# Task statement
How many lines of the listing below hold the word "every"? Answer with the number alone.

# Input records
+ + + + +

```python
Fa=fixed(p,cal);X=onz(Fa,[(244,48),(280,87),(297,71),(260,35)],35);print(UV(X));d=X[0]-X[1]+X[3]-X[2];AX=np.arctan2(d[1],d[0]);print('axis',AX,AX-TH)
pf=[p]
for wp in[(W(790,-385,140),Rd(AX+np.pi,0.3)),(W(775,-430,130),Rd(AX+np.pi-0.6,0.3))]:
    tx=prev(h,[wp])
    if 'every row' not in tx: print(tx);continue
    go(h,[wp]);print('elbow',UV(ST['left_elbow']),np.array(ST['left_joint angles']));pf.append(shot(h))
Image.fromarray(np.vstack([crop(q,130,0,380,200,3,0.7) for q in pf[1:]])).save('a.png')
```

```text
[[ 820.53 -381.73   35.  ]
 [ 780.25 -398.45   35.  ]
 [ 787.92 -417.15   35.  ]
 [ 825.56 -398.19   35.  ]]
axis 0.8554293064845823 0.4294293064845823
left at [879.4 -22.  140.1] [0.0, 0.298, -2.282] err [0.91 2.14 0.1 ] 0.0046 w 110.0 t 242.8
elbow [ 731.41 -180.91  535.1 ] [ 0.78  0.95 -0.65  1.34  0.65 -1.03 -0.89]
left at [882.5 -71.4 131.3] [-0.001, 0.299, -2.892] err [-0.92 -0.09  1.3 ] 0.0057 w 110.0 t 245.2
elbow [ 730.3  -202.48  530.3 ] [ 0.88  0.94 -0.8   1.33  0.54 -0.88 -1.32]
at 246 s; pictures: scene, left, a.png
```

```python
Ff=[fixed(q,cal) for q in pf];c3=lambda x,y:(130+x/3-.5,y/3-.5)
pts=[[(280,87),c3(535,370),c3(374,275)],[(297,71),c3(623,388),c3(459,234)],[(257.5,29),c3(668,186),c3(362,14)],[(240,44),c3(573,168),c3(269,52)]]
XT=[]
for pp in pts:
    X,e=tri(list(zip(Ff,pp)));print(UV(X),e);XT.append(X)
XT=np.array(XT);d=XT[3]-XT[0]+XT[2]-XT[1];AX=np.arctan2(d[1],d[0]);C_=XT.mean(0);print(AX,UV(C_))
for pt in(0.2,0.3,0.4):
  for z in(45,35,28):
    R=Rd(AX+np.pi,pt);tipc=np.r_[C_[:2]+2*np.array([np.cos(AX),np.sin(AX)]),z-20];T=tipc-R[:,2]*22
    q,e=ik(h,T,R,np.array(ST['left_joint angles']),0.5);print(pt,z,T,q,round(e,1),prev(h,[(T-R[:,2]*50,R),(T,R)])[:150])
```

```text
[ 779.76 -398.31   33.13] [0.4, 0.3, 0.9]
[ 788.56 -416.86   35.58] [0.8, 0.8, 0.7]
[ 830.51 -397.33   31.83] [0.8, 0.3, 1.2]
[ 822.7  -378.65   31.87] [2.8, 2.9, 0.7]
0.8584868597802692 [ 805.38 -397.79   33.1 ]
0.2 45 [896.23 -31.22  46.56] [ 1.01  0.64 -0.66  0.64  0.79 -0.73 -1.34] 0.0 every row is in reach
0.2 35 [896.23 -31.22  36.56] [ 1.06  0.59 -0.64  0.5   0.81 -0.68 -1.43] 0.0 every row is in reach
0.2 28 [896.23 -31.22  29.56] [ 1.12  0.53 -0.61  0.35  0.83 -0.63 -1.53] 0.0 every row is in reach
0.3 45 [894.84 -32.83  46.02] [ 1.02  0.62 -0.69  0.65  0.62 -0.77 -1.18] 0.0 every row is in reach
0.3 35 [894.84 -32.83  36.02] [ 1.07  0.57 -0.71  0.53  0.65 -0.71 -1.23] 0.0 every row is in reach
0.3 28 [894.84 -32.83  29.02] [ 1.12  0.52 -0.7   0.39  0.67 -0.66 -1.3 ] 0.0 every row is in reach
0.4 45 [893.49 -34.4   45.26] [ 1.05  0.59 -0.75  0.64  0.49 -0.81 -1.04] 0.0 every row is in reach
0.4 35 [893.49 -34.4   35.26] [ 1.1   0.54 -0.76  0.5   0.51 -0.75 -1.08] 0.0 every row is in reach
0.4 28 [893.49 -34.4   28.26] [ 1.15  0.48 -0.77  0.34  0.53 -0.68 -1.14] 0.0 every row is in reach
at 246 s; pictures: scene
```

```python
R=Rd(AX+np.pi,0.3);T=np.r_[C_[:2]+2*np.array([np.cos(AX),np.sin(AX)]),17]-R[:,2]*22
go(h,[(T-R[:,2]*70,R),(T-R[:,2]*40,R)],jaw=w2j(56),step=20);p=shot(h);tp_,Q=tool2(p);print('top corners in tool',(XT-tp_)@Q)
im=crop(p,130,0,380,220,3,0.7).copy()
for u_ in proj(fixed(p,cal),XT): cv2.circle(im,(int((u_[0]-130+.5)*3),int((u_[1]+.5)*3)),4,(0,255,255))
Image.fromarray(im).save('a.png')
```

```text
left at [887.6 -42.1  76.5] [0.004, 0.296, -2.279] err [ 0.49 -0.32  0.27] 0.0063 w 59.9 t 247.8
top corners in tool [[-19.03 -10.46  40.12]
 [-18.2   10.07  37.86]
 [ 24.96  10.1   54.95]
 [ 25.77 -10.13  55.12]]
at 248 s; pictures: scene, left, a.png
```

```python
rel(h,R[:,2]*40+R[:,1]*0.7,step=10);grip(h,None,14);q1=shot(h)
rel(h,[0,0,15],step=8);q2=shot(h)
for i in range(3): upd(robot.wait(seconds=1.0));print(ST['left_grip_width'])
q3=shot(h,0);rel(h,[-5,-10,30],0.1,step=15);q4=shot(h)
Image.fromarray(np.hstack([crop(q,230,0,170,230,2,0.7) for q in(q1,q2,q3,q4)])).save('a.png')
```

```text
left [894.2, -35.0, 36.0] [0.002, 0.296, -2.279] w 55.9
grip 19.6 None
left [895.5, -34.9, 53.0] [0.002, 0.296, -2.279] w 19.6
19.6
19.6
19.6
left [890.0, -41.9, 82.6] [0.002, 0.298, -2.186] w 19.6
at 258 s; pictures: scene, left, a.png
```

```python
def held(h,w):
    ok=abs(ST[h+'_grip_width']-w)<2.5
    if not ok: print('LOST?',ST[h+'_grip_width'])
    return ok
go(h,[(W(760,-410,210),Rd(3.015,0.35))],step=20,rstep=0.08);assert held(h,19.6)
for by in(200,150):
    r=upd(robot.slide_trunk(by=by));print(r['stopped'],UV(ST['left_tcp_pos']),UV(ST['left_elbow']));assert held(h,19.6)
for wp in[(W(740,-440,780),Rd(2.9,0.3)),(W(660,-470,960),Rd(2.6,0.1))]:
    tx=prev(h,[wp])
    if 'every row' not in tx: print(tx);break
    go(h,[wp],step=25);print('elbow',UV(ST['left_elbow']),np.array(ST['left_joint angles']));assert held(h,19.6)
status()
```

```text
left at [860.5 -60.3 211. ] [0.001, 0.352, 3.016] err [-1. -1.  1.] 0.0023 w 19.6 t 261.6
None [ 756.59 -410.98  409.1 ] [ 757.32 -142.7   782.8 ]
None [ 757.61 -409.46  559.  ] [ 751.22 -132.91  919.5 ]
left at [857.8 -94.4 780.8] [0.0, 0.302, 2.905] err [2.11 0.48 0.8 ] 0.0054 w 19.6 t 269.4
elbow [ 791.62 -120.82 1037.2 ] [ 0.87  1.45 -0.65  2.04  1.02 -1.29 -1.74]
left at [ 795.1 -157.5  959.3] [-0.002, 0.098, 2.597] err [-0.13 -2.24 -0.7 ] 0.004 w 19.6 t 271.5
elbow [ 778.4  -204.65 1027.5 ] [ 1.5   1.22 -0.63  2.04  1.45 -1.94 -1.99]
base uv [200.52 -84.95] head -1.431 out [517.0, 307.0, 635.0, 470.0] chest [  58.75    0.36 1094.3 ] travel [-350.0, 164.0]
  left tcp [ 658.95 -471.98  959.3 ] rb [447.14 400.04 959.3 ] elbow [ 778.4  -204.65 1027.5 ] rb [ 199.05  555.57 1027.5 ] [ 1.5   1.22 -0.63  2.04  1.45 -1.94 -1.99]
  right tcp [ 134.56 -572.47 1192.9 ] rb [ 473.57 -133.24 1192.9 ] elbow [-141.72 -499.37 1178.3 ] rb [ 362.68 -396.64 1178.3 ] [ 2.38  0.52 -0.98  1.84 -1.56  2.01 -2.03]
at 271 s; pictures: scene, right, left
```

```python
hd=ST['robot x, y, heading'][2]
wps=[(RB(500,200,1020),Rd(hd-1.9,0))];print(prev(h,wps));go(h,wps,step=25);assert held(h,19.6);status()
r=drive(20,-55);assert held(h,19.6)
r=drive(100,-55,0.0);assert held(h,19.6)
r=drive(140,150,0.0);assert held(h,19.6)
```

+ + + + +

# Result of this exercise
11